Stephens v. Stephens
297 Neb. 188
| Neb. | 2017Background
- Robert and Janet Stephens married in 1991; Robert co-founded and was president of Stephens & Smith Construction Co., Inc., owning 34% of its stock. The marriage lasted ~25 years; two children were born in 1996.
- At marriage, Robert’s Stephens & Smith stock was valued at ~$298,459; at dissolution it was valued at ~$5,044,934. Robert worked full time as president throughout the marriage and had significant management/control responsibilities.
- Janet suffered from a mental illness during the last ~10 years of the marriage, received disability income, refused to participate in the proceedings, and was represented by a guardian ad litem.
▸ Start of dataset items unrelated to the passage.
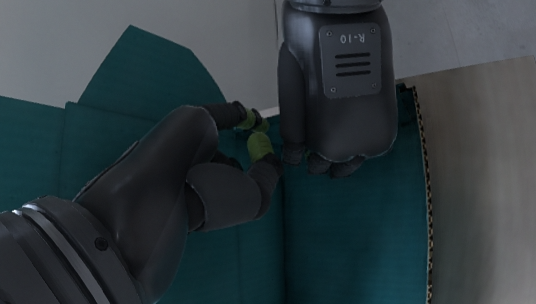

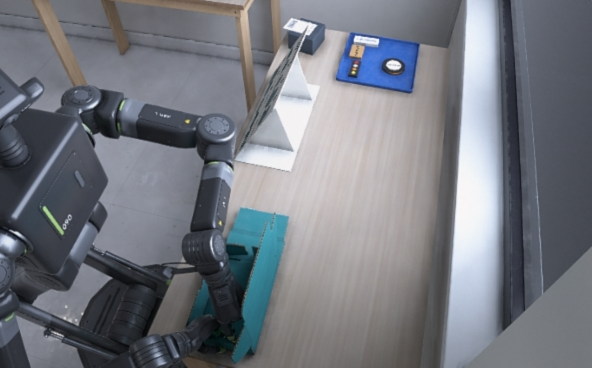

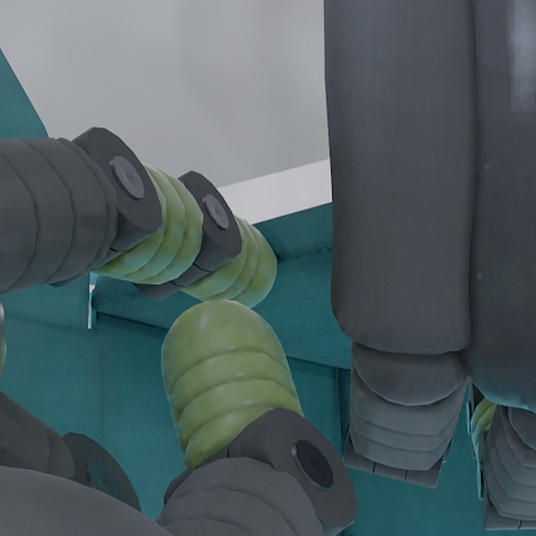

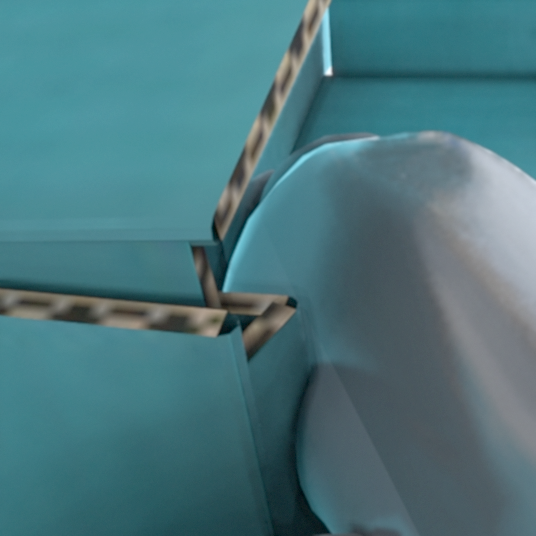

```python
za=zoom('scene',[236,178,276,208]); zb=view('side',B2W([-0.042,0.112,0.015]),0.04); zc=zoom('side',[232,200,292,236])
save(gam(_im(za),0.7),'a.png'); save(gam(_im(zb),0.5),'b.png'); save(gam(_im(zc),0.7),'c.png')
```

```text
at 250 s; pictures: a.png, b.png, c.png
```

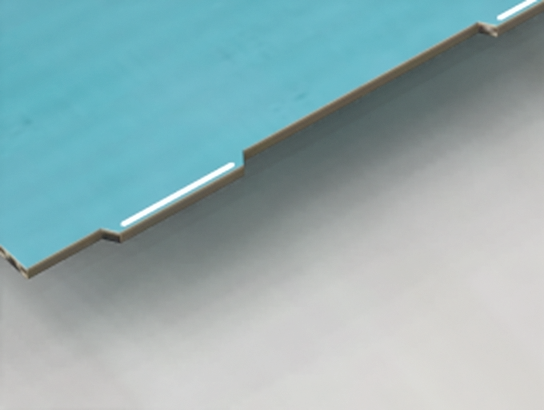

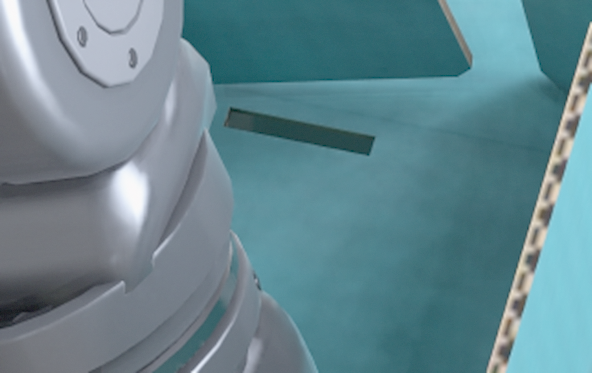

- The district court classified many of Robert’s business interests (Infinity, Heritage, Smith & Stephens RE, Aardvark Partners, and Stephens & Smith including subsidiary R.I.P.) as nonmarital, finding appreciation passive; it did find certain real estate interests marital and split them 50/50.
- The district court awarded Janet a "Grace award" of $1.1 million (installments) despite treating Stephens & Smith as nonmarital, and ordered alimony of $1,000/month for 120 months under Neb. Rev. Stat. § 42-362.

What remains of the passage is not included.